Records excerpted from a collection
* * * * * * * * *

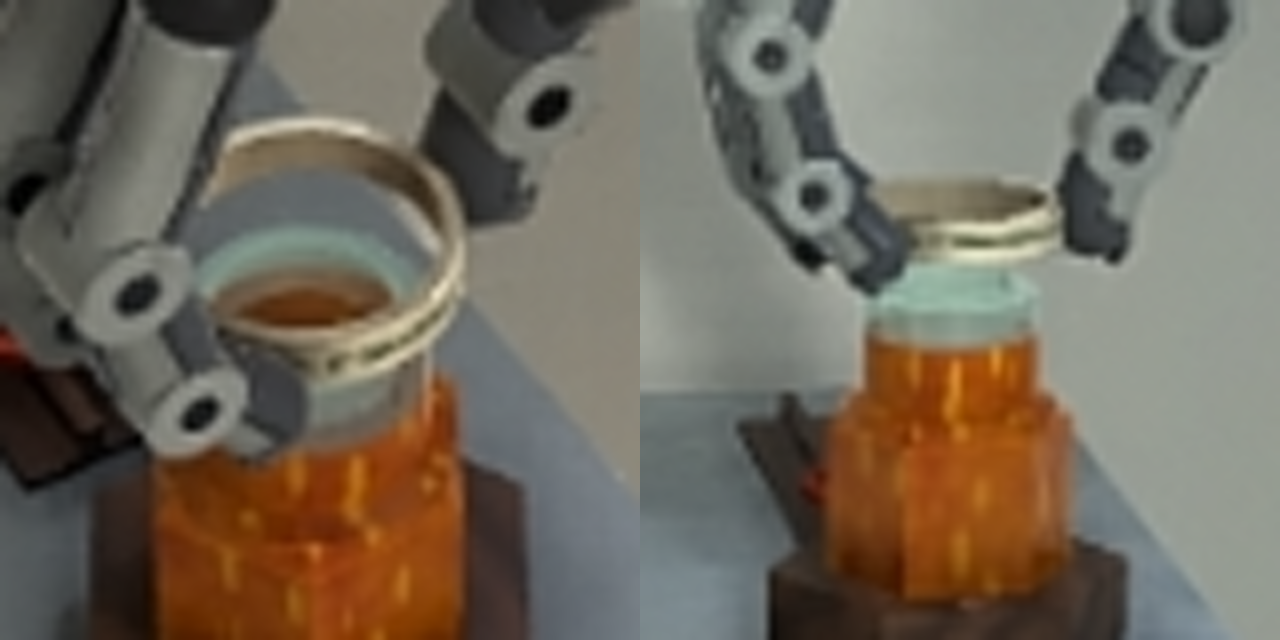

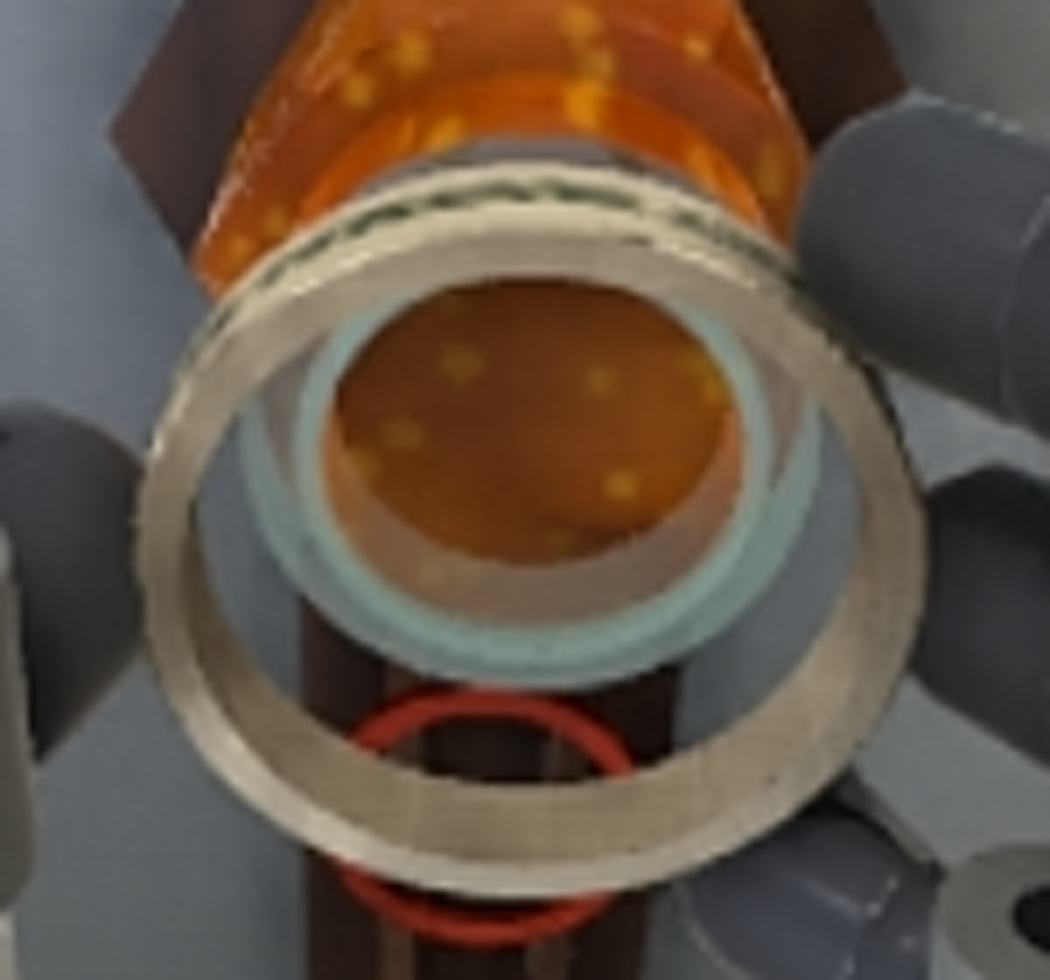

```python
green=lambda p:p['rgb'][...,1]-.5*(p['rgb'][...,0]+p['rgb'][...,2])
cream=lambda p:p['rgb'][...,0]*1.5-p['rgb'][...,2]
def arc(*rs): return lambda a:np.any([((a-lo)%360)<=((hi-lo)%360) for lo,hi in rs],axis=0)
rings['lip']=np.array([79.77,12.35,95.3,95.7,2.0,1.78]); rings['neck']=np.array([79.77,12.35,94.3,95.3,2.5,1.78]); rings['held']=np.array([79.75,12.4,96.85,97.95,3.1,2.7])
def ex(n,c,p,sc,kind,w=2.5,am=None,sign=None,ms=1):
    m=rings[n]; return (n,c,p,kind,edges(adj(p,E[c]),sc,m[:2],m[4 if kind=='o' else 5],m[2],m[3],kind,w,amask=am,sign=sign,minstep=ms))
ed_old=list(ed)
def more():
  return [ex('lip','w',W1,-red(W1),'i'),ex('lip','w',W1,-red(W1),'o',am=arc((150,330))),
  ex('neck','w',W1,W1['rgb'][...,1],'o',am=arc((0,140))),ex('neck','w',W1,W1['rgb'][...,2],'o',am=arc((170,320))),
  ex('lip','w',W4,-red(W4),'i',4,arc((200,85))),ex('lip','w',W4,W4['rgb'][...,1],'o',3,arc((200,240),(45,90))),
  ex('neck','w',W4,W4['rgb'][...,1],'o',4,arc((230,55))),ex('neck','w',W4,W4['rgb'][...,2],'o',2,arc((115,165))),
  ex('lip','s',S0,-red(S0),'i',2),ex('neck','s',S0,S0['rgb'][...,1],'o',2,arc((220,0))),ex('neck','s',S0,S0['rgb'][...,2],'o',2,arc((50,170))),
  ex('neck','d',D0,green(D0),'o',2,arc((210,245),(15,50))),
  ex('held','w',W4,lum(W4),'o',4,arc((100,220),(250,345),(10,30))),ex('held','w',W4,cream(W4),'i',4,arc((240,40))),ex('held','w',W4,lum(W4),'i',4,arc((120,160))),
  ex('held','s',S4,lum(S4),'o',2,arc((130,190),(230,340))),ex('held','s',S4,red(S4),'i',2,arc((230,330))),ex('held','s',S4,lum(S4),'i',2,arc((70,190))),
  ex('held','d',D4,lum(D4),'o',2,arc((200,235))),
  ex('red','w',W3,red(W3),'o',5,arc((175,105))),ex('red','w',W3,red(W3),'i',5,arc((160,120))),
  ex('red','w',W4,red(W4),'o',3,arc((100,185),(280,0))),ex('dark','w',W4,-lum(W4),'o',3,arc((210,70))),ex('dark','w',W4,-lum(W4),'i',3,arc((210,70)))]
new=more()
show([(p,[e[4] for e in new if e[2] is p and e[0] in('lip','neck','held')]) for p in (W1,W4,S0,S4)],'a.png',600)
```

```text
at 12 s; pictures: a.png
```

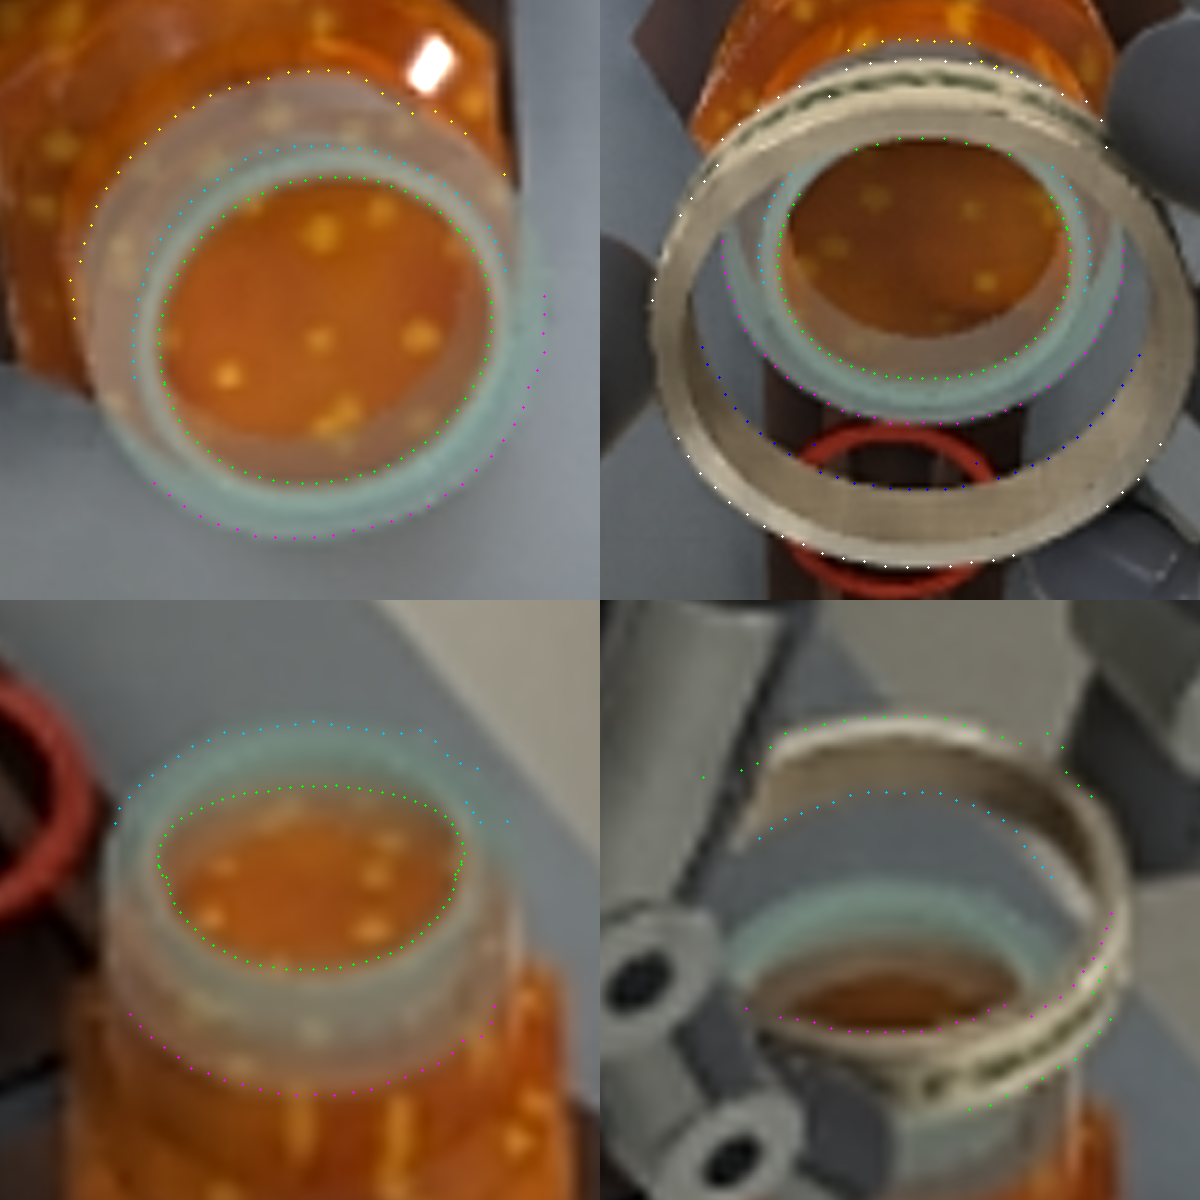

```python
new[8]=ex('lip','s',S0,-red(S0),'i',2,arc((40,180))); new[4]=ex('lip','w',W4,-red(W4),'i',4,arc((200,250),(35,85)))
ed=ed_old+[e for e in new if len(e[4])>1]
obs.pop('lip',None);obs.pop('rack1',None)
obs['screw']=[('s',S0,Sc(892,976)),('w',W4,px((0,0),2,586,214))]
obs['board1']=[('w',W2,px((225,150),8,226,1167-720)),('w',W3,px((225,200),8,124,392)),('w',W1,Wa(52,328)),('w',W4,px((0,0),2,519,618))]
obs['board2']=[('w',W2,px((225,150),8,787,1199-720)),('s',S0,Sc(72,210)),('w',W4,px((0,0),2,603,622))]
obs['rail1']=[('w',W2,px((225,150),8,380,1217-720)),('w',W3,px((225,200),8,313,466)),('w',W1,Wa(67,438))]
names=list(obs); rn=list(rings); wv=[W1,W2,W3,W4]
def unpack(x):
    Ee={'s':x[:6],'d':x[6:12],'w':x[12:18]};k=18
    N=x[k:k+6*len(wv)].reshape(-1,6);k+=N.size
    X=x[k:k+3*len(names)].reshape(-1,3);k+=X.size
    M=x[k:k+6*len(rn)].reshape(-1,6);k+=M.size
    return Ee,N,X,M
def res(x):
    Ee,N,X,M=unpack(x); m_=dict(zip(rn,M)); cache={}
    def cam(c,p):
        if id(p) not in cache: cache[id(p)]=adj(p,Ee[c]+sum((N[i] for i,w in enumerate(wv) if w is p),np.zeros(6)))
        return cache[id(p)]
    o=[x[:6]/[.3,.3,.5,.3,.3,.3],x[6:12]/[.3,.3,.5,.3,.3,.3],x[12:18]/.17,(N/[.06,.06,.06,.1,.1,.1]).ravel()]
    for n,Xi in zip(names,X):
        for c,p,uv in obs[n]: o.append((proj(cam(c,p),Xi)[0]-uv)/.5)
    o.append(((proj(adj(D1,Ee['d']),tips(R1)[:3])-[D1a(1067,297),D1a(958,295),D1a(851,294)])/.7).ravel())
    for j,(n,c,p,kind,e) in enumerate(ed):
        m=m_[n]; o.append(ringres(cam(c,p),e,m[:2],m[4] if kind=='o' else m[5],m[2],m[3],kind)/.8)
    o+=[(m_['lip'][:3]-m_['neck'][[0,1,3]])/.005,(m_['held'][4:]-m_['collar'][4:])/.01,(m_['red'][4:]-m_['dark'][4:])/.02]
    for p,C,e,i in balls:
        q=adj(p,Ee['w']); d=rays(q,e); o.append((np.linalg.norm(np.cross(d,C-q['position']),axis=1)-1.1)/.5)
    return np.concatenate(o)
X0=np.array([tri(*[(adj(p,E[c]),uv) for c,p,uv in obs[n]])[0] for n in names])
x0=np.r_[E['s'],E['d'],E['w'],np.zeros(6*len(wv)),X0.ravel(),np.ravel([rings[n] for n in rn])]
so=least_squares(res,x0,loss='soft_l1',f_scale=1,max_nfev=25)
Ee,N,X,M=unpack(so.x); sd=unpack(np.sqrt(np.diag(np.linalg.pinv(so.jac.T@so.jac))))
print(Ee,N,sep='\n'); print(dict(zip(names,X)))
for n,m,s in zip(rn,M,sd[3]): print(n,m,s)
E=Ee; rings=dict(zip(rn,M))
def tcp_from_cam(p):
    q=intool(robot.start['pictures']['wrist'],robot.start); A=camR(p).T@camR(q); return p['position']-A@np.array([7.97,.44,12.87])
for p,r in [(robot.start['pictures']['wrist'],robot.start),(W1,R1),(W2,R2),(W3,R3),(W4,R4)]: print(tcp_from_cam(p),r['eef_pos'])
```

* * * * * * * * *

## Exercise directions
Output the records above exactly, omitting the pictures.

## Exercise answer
```python
green=lambda p:p['rgb'][...,1]-.5*(p['rgb'][...,0]+p['rgb'][...,2])
cream=lambda p:p['rgb'][...,0]*1.5-p['rgb'][...,2]
def arc(*rs): return lambda a:np.any([((a-lo)%360)<=((hi-lo)%360) for lo,hi in rs],axis=0)
rings['lip']=np.array([79.77,12.35,95.3,95.7,2.0,1.78]); rings['neck']=np.array([79.77,12.35,94.3,95.3,2.5,1.78]); rings['held']=np.array([79.75,12.4,96.85,97.95,3.1,2.7])
def ex(n,c,p,sc,kind,w=2.5,am=None,sign=None,ms=1):
    m=rings[n]; return (n,c,p,kind,edges(adj(p,E[c]),sc,m[:2],m[4 if kind=='o' else 5],m[2],m[3],kind,w,amask=am,sign=sign,minstep=ms))
ed_old=list(ed)
def more():
  return [ex('lip','w',W1,-red(W1),'i'),ex('lip','w',W1,-red(W1),'o',am=arc((150,330))),
  ex('neck','w',W1,W1['rgb'][...,1],'o',am=arc((0,140))),ex('neck','w',W1,W1['rgb'][...,2],'o',am=arc((170,320))),
  ex('lip','w',W4,-red(W4),'i',4,arc((200,85))),ex('lip','w',W4,W4['rgb'][...,1],'o',3,arc((200,240),(45,90))),
  ex('neck','w',W4,W4['rgb'][...,1],'o',4,arc((230,55))),ex('neck','w',W4,W4['rgb'][...,2],'o',2,arc((115,165))),
  ex('lip','s',S0,-red(S0),'i',2),ex('neck','s',S0,S0['rgb'][...,1],'o',2,arc((220,0))),ex('neck','s',S0,S0['rgb'][...,2],'o',2,arc((50,170))),
  ex('neck','d',D0,green(D0),'o',2,arc((210,245),(15,50))),
  ex('held','w',W4,lum(W4),'o',4,arc((100,220),(250,345),(10,30))),ex('held','w',W4,cream(W4),'i',4,arc((240,40))),ex('held','w',W4,lum(W4),'i',4,arc((120,160))),
  ex('held','s',S4,lum(S4),'o',2,arc((130,190),(230,340))),ex('held','s',S4,red(S4),'i',2,arc((230,330))),ex('held','s',S4,lum(S4),'i',2,arc((70,190))),
  ex('held','d',D4,lum(D4),'o',2,arc((200,235))),
  ex('red','w',W3,red(W3),'o',5,arc((175,105))),ex('red','w',W3,red(W3),'i',5,arc((160,120))),
  ex('red','w',W4,red(W4),'o',3,arc((100,185),(280,0))),ex('dark','w',W4,-lum(W4),'o',3,arc((210,70))),ex('dark','w',W4,-lum(W4),'i',3,arc((210,70)))]
new=more()
show([(p,[e[4] for e in new if e[2] is p and e[0] in('lip','neck','held')]) for p in (W1,W4,S0,S4)],'a.png',600)
```

```text
at 12 s; pictures: a.png
```


```python
new[8]=ex('lip','s',S0,-red(S0),'i',2,arc((40,180))); new[4]=ex('lip','w',W4,-red(W4),'i',4,arc((200,250),(35,85)))
ed=ed_old+[e for e in new if len(e[4])>1]
obs.pop('lip',None);obs.pop('rack1',None)
obs['screw']=[('s',S0,Sc(892,976)),('w',W4,px((0,0),2,586,214))]
obs['board1']=[('w',W2,px((225,150),8,226,1167-720)),('w',W3,px((225,200),8,124,392)),('w',W1,Wa(52,328)),('w',W4,px((0,0),2,519,618))]
obs['board2']=[('w',W2,px((225,150),8,787,1199-720)),('s',S0,Sc(72,210)),('w',W4,px((0,0),2,603,622))]
obs['rail1']=[('w',W2,px((225,150),8,380,1217-720)),('w',W3,px((225,200),8,313,466)),('w',W1,Wa(67,438))]
names=list(obs); rn=list(rings); wv=[W1,W2,W3,W4]
def unpack(x):
    Ee={'s':x[:6],'d':x[6:12],'w':x[12:18]};k=18
    N=x[k:k+6*len(wv)].reshape(-1,6);k+=N.size
    X=x[k:k+3*len(names)].reshape(-1,3);k+=X.size
    M=x[k:k+6*len(rn)].reshape(-1,6);k+=M.size
    return Ee,N,X,M
def res(x):
    Ee,N,X,M=unpack(x); m_=dict(zip(rn,M)); cache={}
    def cam(c,p):
        if id(p) not in cache: cache[id(p)]=adj(p,Ee[c]+sum((N[i] for i,w in enumerate(wv) if w is p),np.zeros(6)))
        return cache[id(p)]
    o=[x[:6]/[.3,.3,.5,.3,.3,.3],x[6:12]/[.3,.3,.5,.3,.3,.3],x[12:18]/.17,(N/[.06,.06,.06,.1,.1,.1]).ravel()]
    for n,Xi in zip(names,X):
        for c,p,uv in obs[n]: o.append((proj(cam(c,p),Xi)[0]-uv)/.5)
    o.append(((proj(adj(D1,Ee['d']),tips(R1)[:3])-[D1a(1067,297),D1a(958,295),D1a(851,294)])/.7).ravel())
    for j,(n,c,p,kind,e) in enumerate(ed):
        m=m_[n]; o.append(ringres(cam(c,p),e,m[:2],m[4] if kind=='o' else m[5],m[2],m[3],kind)/.8)
    o+=[(m_['lip'][:3]-m_['neck'][[0,1,3]])/.005,(m_['held'][4:]-m_['collar'][4:])/.01,(m_['red'][4:]-m_['dark'][4:])/.02]
    for p,C,e,i in balls:
        q=adj(p,Ee['w']); d=rays(q,e); o.append((np.linalg.norm(np.cross(d,C-q['position']),axis=1)-1.1)/.5)
    return np.concatenate(o)
X0=np.array([tri(*[(adj(p,E[c]),uv) for c,p,uv in obs[n]])[0] for n in names])
x0=np.r_[E['s'],E['d'],E['w'],np.zeros(6*len(wv)),X0.ravel(),np.ravel([rings[n] for n in rn])]
so=least_squares(res,x0,loss='soft_l1',f_scale=1,max_nfev=25)
Ee,N,X,M=unpack(so.x); sd=unpack(np.sqrt(np.diag(np.linalg.pinv(so.jac.T@so.jac))))
print(Ee,N,sep='\n'); print(dict(zip(names,X)))
for n,m,s in zip(rn,M,sd[3]): print(n,m,s)
E=Ee; rings=dict(zip(rn,M))
def tcp_from_cam(p):
    q=intool(robot.start['pictures']['wrist'],robot.start); A=camR(p).T@camR(q); return p['position']-A@np.array([7.97,.44,12.87])
for p,r in [(robot.start['pictures']['wrist'],robot.start),(W1,R1),(W2,R2),(W3,R3),(W4,R4)]: print(tcp_from_cam(p),r['eef_pos'])
```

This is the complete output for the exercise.